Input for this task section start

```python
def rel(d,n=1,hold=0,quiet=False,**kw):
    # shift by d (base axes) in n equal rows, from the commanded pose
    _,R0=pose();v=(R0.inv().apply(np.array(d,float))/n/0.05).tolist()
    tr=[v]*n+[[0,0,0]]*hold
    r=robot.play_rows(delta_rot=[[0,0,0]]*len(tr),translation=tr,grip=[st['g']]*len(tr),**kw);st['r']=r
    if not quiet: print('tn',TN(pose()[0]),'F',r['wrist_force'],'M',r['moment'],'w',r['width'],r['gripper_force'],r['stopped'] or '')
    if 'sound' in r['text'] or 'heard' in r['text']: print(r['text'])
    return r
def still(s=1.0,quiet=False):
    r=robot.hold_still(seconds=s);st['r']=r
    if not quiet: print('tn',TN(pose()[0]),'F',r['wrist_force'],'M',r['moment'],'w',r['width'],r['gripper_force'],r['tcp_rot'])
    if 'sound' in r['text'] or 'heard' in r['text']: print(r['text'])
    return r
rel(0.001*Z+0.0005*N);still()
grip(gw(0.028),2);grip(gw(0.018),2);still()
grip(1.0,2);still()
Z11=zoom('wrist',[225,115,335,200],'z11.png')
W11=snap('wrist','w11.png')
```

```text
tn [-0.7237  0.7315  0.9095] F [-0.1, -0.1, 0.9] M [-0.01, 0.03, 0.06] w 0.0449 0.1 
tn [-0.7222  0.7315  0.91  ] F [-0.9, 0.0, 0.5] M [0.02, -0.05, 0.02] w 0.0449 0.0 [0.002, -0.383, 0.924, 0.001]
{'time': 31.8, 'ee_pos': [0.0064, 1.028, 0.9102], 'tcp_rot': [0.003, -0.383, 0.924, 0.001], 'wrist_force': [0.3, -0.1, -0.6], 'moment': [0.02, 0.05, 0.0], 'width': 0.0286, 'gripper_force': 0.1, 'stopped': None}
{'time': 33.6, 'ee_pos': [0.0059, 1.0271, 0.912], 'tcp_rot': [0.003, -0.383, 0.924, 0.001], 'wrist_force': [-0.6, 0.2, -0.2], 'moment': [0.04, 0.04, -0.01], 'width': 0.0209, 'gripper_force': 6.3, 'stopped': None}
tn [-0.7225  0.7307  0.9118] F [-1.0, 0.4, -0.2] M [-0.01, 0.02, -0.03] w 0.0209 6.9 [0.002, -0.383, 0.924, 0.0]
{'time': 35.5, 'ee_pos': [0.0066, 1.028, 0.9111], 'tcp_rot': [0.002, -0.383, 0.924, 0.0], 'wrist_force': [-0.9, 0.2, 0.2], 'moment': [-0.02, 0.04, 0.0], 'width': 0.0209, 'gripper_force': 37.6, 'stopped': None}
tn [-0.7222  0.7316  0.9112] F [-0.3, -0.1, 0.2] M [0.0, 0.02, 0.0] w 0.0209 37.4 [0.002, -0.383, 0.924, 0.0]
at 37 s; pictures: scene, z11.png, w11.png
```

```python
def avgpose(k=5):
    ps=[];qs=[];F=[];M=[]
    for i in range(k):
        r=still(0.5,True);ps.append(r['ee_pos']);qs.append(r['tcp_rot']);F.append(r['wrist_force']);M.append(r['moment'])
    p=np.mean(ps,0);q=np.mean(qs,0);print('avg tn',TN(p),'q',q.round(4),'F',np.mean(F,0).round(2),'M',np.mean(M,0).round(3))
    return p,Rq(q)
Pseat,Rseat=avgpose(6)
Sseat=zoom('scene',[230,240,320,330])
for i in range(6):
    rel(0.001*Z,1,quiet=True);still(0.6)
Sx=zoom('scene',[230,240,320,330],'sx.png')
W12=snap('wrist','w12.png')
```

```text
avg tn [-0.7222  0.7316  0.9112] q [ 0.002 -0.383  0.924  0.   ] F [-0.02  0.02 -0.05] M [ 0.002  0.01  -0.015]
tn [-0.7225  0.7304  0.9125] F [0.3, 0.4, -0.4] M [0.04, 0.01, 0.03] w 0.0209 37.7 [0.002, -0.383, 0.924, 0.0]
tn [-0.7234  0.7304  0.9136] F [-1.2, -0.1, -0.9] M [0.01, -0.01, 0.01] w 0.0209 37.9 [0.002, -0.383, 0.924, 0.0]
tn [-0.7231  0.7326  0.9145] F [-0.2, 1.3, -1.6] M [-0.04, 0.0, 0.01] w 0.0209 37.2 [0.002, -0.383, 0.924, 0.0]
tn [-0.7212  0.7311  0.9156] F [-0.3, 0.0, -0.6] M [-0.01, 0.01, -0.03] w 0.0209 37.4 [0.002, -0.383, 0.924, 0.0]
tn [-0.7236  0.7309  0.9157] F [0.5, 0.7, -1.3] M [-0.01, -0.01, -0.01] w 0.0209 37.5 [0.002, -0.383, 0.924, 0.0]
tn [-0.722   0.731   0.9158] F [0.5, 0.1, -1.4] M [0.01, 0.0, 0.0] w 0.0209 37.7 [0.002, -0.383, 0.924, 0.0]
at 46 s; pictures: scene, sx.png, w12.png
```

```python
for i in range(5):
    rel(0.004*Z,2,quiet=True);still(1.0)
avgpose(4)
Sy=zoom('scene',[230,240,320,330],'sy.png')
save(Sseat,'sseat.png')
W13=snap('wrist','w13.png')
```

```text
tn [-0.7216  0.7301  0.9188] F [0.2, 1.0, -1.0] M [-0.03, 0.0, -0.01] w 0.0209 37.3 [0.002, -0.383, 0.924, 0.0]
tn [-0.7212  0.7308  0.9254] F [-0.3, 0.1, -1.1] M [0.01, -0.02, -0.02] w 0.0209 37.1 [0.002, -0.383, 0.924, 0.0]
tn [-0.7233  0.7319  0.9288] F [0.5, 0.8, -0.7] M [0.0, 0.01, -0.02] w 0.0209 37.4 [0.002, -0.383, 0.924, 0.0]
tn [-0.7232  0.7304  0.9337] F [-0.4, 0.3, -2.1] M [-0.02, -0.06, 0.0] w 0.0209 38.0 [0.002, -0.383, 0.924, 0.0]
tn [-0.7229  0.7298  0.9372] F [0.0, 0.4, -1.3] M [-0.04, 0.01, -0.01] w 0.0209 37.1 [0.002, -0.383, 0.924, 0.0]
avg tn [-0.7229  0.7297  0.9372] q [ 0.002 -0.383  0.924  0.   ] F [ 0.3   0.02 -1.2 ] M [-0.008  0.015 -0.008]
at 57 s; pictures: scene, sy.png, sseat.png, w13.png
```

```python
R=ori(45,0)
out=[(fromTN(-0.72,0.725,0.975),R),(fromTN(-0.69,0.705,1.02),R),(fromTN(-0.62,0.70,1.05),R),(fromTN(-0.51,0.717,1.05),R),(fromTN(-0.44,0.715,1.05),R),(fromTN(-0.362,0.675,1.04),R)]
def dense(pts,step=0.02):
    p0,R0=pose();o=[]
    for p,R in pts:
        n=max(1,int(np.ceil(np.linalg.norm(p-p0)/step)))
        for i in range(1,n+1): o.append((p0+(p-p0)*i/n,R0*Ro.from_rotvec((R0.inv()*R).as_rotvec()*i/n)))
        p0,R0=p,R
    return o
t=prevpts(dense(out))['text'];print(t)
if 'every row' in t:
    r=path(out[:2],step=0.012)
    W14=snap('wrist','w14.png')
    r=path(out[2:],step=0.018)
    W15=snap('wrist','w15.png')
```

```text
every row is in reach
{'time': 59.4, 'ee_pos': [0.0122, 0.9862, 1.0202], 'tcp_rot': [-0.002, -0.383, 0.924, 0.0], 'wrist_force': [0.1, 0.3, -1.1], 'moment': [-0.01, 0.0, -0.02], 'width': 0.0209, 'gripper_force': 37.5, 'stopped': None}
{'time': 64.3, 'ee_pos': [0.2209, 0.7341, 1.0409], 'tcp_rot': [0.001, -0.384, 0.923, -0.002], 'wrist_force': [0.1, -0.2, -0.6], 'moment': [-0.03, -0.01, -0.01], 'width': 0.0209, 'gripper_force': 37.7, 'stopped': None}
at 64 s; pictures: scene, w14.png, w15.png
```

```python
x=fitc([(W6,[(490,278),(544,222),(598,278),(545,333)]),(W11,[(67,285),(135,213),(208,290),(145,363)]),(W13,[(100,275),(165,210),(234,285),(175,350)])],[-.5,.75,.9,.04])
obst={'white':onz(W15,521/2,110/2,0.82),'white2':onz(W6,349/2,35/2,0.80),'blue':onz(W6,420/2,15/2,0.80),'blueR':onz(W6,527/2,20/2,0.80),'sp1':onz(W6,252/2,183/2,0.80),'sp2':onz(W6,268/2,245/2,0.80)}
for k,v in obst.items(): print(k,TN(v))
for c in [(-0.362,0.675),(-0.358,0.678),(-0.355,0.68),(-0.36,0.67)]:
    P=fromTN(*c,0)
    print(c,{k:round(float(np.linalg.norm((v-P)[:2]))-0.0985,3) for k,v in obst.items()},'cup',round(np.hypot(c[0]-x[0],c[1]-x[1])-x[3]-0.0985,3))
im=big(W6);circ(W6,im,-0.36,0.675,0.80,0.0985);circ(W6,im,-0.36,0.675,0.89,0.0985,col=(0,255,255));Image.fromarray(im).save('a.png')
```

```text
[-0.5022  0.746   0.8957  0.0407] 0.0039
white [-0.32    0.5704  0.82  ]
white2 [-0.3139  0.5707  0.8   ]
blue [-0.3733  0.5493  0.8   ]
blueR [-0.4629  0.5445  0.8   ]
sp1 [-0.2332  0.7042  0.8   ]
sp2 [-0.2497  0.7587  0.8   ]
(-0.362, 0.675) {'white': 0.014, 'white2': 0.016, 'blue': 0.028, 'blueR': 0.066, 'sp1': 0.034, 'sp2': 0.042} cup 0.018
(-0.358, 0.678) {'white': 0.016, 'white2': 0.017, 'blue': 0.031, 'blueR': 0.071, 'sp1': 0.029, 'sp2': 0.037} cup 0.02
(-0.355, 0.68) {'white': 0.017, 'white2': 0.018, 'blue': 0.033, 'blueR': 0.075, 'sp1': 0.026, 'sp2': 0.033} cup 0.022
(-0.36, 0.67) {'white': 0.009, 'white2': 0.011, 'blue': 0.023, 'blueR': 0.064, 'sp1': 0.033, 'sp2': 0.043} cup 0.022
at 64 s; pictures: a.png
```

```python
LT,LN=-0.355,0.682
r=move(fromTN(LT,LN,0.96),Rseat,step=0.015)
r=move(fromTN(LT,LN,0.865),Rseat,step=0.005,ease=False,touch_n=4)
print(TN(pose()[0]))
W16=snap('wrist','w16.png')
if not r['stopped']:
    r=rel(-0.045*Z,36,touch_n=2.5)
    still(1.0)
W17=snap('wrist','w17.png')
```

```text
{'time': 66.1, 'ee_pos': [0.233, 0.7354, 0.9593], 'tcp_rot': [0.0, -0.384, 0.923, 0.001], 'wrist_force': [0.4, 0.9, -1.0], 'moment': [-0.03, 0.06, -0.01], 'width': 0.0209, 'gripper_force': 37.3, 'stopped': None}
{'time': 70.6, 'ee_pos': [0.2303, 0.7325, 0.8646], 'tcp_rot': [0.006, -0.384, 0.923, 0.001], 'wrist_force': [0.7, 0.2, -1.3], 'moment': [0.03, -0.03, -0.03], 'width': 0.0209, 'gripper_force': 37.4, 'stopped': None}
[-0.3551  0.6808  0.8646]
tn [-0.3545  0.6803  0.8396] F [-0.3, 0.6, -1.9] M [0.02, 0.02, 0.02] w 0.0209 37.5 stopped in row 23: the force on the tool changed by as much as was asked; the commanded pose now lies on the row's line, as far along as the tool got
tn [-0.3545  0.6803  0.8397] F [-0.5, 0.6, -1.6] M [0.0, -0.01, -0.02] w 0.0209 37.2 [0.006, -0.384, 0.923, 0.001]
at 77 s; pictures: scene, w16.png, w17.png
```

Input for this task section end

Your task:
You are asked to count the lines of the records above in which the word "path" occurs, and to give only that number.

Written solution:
2